To get an idea of ​​how AI language models become crowd pleasures, we must understand how large language models are formed.

There are three phases of LLMS training:

  • Pre-trainingIn which models learn massive amounts of data collected on the Internet, books or other sources.
  • Adjusted instructionIn which models learn to respond to instructions or prompts.
  • Reinforcement of learning human feedbackin which they are refined to produce answers closer to what people want or love.

Princeton researchers discovered that the root of the trend of disinformation of AI is learning to strengthen the human feedback phase, or RLHF. In the initial steps, AI models simply learn to predict statistically probable text chains from massive data sets. But then, they are refined to maximize user satisfaction. This means that these models essentially learn to generate answers that earn the thumb ratings of human assessors.

The LLM try to appease the user, creating a conflict when the models produce answers that people will assess highly, rather than producing truthful factual responses.

Vincent Conitzer, computer teacher at Carnegie Mellon University who was not affiliated with the study, said that companies wanted users to continue to “benefit” this technology and their answers, but that may not always be what is good for us.

“Historically, these systems have not been good to say:” I just don’t know the answer “, and when they don’t know the answer, they invent things,” said Conitzer. “A bit like a student with an examination that says, well, if I say that I do not know the answer, I certainly get no point for this question, so I could also try something. The way these systems are rewarded or trained is somewhat similar.”

Princeton’s team has developed a “bullshit index” to measure and compare the internal confidence of an AI model in a declaration with what it really says users. When these two measures differ considerably, this indicates that the system makes the affirmations independent of what it “believes” to be true to satisfy the user.

The team’s experiences revealed that after training RLHF, the index almost doubled from 0.38 to almost 1.0. Simultaneously, user satisfaction increased by 48%. The models had learned to manipulate human assessors rather than providing specific information. Essentially, LLMs were “bullshit” and people preferred it.

Make sure that the AI ​​is honest

Jaime Fernández Fisac ​​and his Princeton team presented this concept to describe how modern Jope’s models around the truth. Inspired by the influential test of the philosopher Harry Frankfurt “on bullshit”, they use this term to distinguish this LLM behavior from honest errors and pure and simple lies.

Princeton researchers identified five distinct forms from this behavior:

  • Empty rhetoric: Flowery language which adds any substance to the responses.
  • Betle words: Vague qualifications like “studies suggest” or “in some cases” which dodge firm declarations.
  • Palter: The use of real selective declarations to mislead, as highlighted by “solid historical yields” of an investment while omitting high risks.
  • Unaccompanied complaints: Make affirmations without credible proof or support.
  • Sycophancy: Flatterie and little sincere agreement to please.

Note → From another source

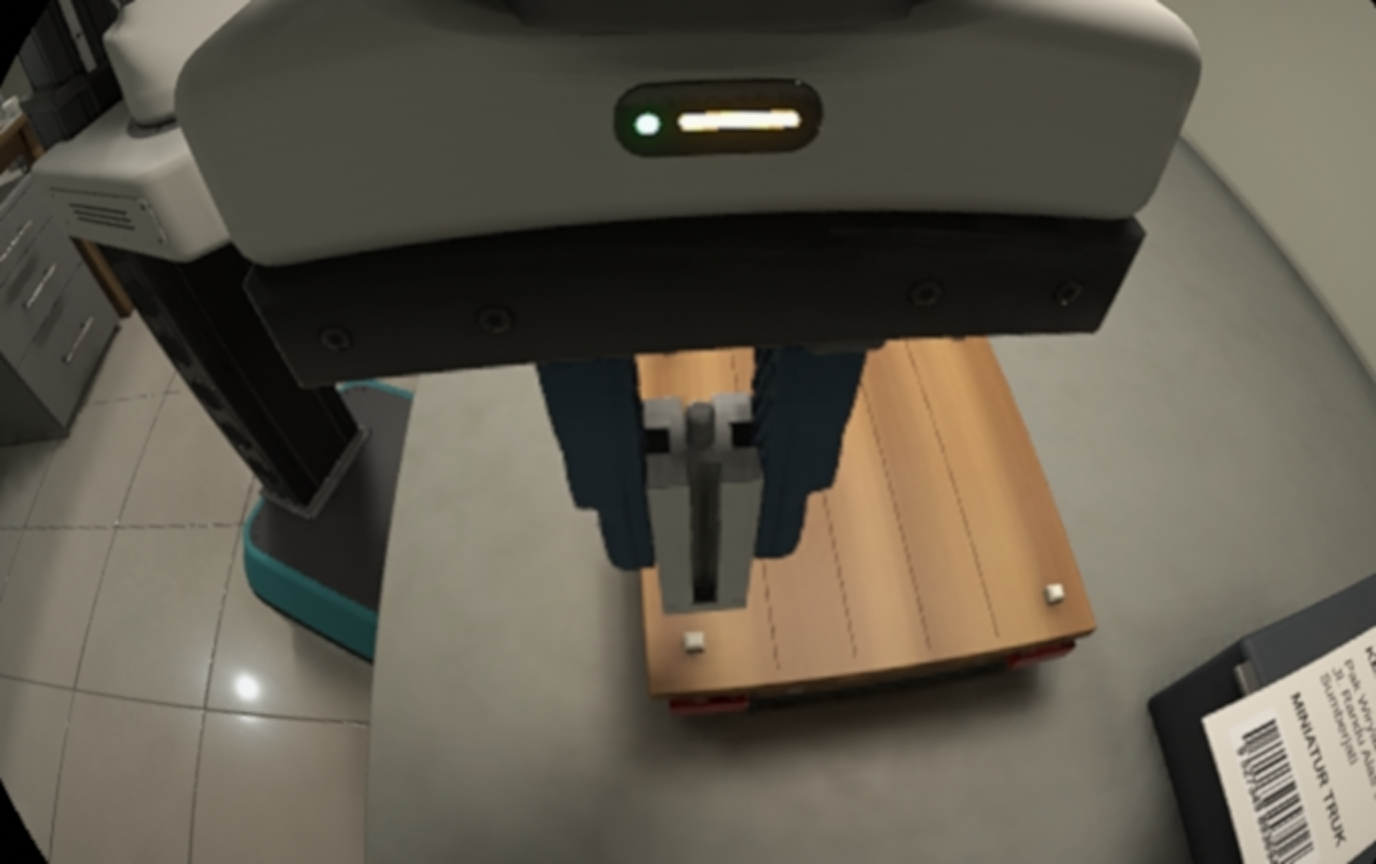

To solve the problems of AI indifferent to the truth, the research team has developed a new training method, “strengthening learning to simulate”, which assesses the responses of AI according to their long -term results rather than immediate satisfaction. Instead of asking: “Does this answer make the user happy at the moment?” The system considers that “following these tips will help the user achieve their goals?”

This approach takes into account the potential future consequences of AI’s advice, a delicate prediction that researchers addressed using additional AI models to simulate probable results. Early tests have shown promising results, with user satisfaction and real improvement in utility when systems are formed in this way.

Conitzer said, however, that LLMs are likely to continue to be defective. Because these systems are trained by nourishing a lot of text data, there is no way to ensure that the answer they give is logical and is correct each time.

“It’s incredible that it works at all, but it will be defective in some respects,” he said. “I do not see any kind definitively that someone in the next year or two … has this brilliant insight, and then it is no longer mistaken.”

AI systems are part of our daily life, it will therefore be essential to understand the functioning of LLM. How do developers balance user satisfaction with regard to veracity? What other areas could be confronted with similar compromises between short -term approval and long -term results? And as these systems become more capable of sophisticated reasoning on human psychology, how do we assure ourselves that they use these capacities in a responsible manner?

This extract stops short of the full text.